Kaplan-Meier estimates of failure-free survival after BCR were stratified on time to BCR in four categories; 0-2 years, 2-5 years, 5-10 years and >10 years. Cut-offs were chosen prior to analysis, based on intervals considered as clinically relevant. A supporting competing risk analysis was performed in order to examine if the effect of other deaths on the estimates were of clinical importance [Citation15,Citation16]. Differences between groups were compared with log-rank test, where the level of statistical significance was set at 5%. No adjustment for multiple comparisons was performed. Subgroup analysis on patients having BCR from year 2005 when data on hormonal treatment was first available was made as a sensitivity analysis. An additional analysis of BCR-free survival and failure-free survival was made, stratified on clinical risk groups: ‘Low-risk’ (PSA ≤ 10, Gleason score ≤6, and clinical stage T1), ‘Intermediate risk’ (PSA < 20, Gleason score ≤7, and clinical stage ≤ T2, not qualifying for low risk), or ‘High-risk’ (any of PSA >20, Gleason score ≥8, or clinical stage ≥ T3).
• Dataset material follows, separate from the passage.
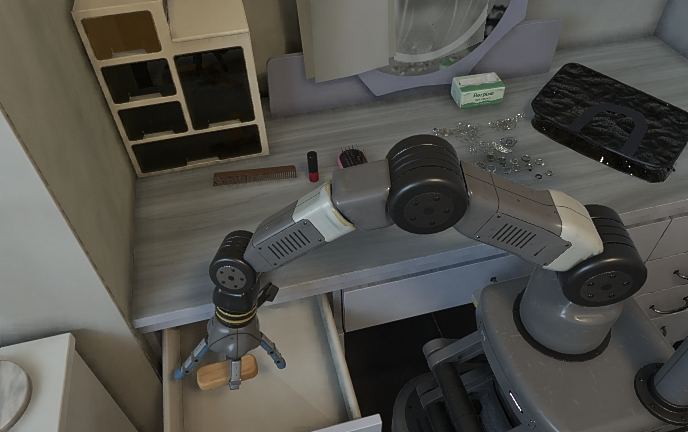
All statistical analyses were made in R [Citation17].
Results
A total of 11 483 patients in WSOP were assessed for eligibility and 8 414 met the inclusion criteria; after exclusions 6 675 patients remained for the main analysis of whom 1 214 had BCR during follow-up (). Median follow-up was 5.6 years for patients without BCR (mean 6.4, max 19.9 years). Data on age, tumour characteristics and post-operative radiotherapy for all patients according to time to BCR are shown in . 491 patients died during follow-up, 64 from prostate cancer and 427 from unrelated causes. Median time from surgery to death was 8.3 and 7.2 years for death from prostate cancer and unrelated causes respectively. 334 patients had hormonal treatment, either ADT, antiandrogen or a combination of both. 80 patients developed skeletal metastasis. Annual number of radical prostatectomies increased ten-fold during the first ten years of the study and peaked in 2011 with 670 cases (). Postoperative radiotherapy was uncommon during the first half of the study period; in total 694 adjuvant or salvage treatments were given, of which 50 before 2005.
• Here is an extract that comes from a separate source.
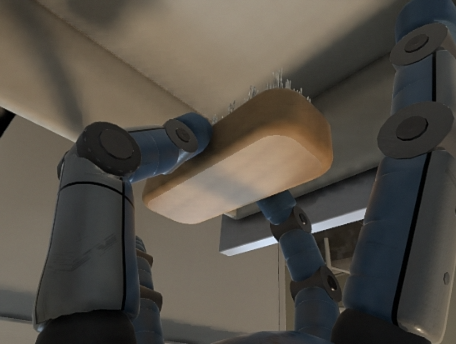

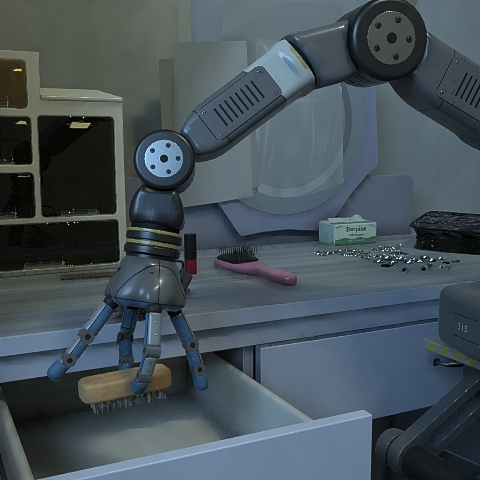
Figure 1. Flow chart of patient inclusion in the study. BCR: Biochemical recurrence; HT: Hormonal therapy; PC: Prostate Cancer.
Figure 2. Number of radical prostatectomies per year.
Table 1. Age, tumour characteristics and postoperative radiotherapy according to years from surgery to biochemical recurrence.
The risk for BCR was highest within the first two years after surgery, after which it plateaued and was constant up to 15 years (). BCR-free survival at 5, 10 and 15 years was 83% (95% confidence interval [CI] 82–84%), 75% (95% CI 74–77%) and 69% (95% CI 67–71%), respectively. Competing risk analysis did not show any substantial differences from the Kaplan-Meier approach (Supplementary figure 1). In the sensitivity analysis, with censoring at time of last PSA, incidence rates were largely the same for the first five years, after which they increased compared to censoring only for death (Supplementary figure 2).
Figure 3. (a) Kaplan–Meier plot of biochemical recurrence-free survival after radical prostatectomy with 95% confidence intervals. At least one postoperative PSA <0.2 mg/ml was required for inclusion, hence there are no recurrences within the first months. Curve is truncated when number at risk falls below ten. BCR – biochemical recurrence. (b) Kaplan–Meier plot of failure-free survival after BCR according to time from surgery to BCR with 95% confidence intervals. Each curve is truncated when number at risk in the group falls below ten. BCR: Biochemical recurrence.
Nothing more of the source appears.